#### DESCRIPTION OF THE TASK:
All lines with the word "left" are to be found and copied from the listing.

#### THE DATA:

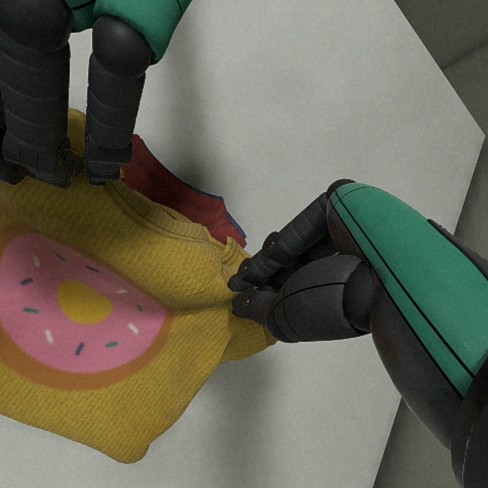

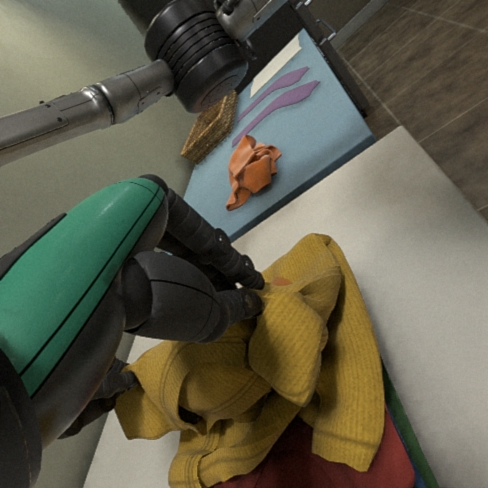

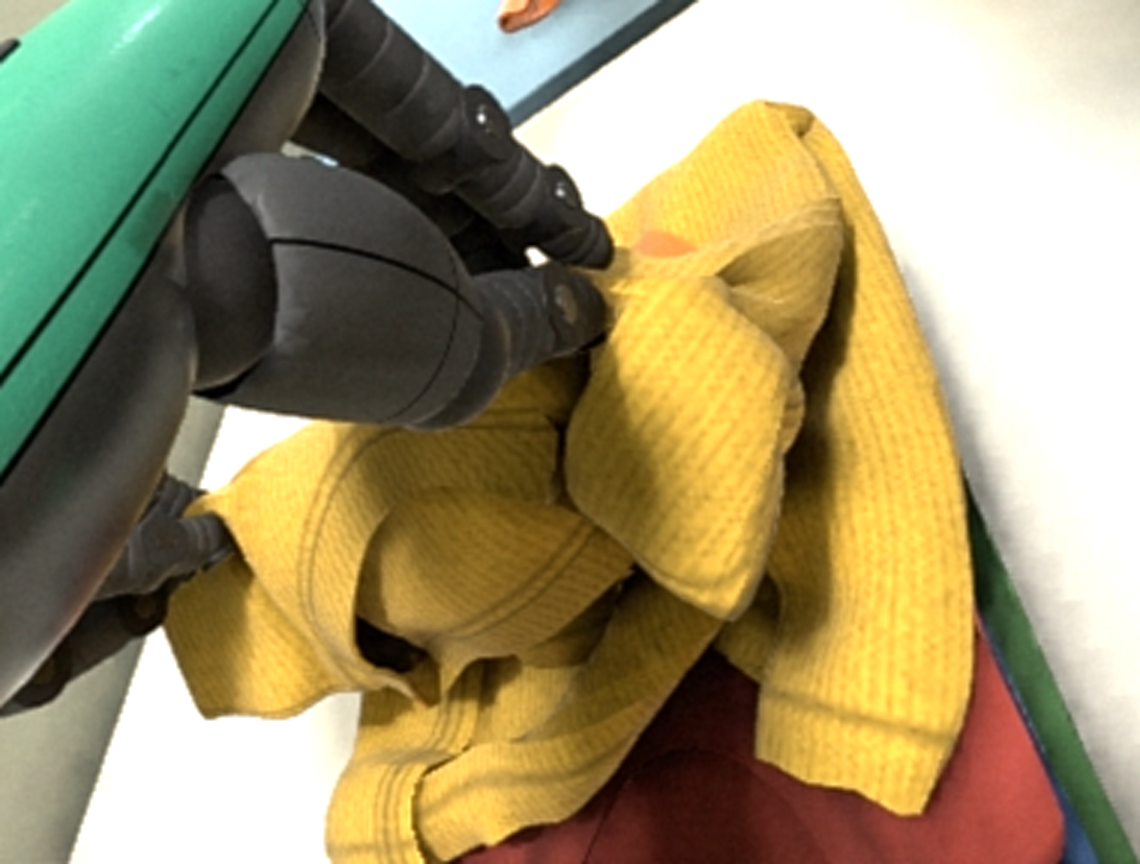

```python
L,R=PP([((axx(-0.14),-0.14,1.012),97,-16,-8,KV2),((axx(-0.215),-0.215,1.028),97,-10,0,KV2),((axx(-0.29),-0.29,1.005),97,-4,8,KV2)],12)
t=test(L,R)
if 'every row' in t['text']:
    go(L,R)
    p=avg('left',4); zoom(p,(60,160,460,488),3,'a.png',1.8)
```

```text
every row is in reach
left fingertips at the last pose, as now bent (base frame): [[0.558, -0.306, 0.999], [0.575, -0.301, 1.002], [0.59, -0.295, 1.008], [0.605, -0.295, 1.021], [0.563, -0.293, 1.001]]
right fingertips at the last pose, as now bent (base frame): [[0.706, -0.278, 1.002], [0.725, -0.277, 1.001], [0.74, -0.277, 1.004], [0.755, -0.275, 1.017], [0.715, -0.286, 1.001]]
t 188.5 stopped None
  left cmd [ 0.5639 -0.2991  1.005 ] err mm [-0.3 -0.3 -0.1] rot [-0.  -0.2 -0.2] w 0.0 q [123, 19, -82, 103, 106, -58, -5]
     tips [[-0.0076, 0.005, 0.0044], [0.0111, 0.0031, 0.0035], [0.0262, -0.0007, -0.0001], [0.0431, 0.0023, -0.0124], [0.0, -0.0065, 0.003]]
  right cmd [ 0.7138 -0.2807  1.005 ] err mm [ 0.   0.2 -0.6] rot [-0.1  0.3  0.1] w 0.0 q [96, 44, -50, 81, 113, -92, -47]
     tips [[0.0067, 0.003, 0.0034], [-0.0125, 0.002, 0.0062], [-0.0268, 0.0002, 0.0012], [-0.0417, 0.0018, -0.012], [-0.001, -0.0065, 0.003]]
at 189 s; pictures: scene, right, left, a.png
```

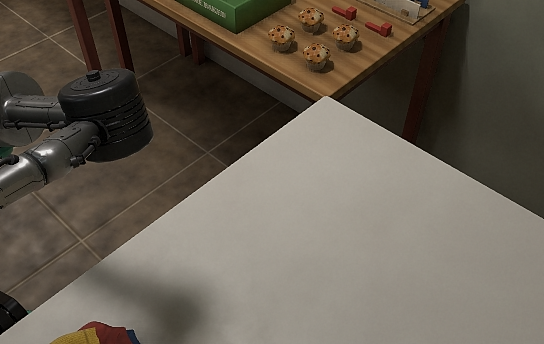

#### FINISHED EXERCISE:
    p=avg('left',4); zoom(p,(60,160,460,488),3,'a.png',1.8)
left fingertips at the last pose, as now bent (base frame): [[0.558, -0.306, 0.999], [0.575, -0.301, 1.002], [0.59, -0.295, 1.008], [0.605, -0.295, 1.021], [0.563, -0.293, 1.001]]
  left cmd [ 0.5639 -0.2991  1.005 ] err mm [-0.3 -0.3 -0.1] rot [-0.  -0.2 -0.2] w 0.0 q [123, 19, -82, 103, 106, -58, -5]
at 189 s; pictures: scene, right, left, a.png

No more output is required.